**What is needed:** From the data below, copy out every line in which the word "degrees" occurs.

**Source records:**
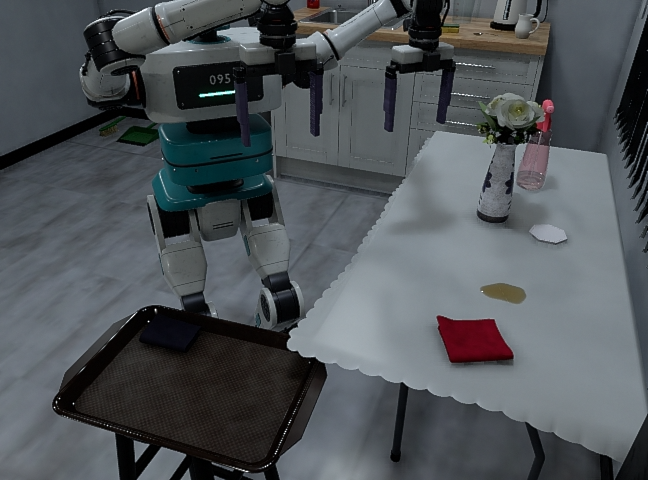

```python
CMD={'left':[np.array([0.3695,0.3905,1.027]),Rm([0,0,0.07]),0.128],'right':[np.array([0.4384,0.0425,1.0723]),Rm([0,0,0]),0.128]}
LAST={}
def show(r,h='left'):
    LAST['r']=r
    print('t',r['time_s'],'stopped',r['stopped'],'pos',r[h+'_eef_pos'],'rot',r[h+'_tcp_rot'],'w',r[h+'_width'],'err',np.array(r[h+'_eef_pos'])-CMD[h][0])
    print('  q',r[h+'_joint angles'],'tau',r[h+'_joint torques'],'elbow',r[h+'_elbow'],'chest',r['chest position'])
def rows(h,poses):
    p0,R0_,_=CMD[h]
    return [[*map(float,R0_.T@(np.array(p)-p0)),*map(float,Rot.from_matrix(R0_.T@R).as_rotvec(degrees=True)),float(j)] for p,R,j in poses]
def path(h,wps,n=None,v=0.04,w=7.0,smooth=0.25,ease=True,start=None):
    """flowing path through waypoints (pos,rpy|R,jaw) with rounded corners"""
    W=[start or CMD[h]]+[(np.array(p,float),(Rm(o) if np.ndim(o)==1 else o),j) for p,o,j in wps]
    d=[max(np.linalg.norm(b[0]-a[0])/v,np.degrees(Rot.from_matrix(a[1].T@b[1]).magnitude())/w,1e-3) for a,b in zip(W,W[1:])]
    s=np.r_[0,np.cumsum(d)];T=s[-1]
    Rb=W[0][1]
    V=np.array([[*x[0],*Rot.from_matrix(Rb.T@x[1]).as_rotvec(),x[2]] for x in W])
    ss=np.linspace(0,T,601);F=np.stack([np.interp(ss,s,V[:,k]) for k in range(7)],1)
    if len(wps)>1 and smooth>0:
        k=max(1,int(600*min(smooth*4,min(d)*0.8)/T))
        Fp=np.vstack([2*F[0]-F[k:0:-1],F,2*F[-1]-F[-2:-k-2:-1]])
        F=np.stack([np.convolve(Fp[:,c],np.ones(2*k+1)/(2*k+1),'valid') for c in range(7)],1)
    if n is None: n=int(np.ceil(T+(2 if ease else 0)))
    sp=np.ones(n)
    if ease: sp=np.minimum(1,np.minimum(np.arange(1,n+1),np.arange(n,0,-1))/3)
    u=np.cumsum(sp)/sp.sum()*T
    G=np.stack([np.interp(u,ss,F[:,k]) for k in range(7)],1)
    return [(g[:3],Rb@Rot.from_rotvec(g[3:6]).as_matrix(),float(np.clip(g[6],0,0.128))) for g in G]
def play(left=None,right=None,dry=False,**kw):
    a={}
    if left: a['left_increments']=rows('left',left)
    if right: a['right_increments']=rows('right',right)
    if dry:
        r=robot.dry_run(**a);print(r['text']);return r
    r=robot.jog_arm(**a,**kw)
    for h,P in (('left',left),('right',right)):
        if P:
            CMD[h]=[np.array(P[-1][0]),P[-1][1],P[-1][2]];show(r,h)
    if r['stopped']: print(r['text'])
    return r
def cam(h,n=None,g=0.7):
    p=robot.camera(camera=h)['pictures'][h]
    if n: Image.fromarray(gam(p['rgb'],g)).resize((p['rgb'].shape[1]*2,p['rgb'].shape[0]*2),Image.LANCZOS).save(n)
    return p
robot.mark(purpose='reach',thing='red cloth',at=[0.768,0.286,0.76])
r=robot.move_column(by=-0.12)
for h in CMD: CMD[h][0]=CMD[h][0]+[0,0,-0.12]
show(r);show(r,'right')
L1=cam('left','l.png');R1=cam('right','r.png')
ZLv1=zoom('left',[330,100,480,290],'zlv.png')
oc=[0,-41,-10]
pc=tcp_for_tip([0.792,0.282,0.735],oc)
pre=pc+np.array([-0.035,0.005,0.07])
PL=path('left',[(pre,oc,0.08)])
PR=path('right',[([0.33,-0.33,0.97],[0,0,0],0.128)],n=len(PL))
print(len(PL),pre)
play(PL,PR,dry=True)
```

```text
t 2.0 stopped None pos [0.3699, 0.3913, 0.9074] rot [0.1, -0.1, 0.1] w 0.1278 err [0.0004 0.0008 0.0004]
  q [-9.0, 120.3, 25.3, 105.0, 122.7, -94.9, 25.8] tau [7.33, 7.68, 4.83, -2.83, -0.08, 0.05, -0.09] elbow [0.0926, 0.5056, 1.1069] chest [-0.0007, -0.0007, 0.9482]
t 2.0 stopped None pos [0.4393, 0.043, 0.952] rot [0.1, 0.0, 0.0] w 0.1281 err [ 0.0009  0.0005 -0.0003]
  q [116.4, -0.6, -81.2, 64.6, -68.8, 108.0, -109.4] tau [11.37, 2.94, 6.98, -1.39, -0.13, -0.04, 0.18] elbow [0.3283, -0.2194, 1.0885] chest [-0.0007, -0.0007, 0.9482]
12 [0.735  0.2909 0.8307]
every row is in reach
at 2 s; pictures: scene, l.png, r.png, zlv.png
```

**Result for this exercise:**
    return [[*map(float,R0_.T@(np.array(p)-p0)),*map(float,Rot.from_matrix(R0_.T@R).as_rotvec(degrees=True)),float(j)] for p,R,j in poses]
    d=[max(np.linalg.norm(b[0]-a[0])/v,np.degrees(Rot.from_matrix(a[1].T@b[1]).magnitude())/w,1e-3) for a,b in zip(W,W[1:])]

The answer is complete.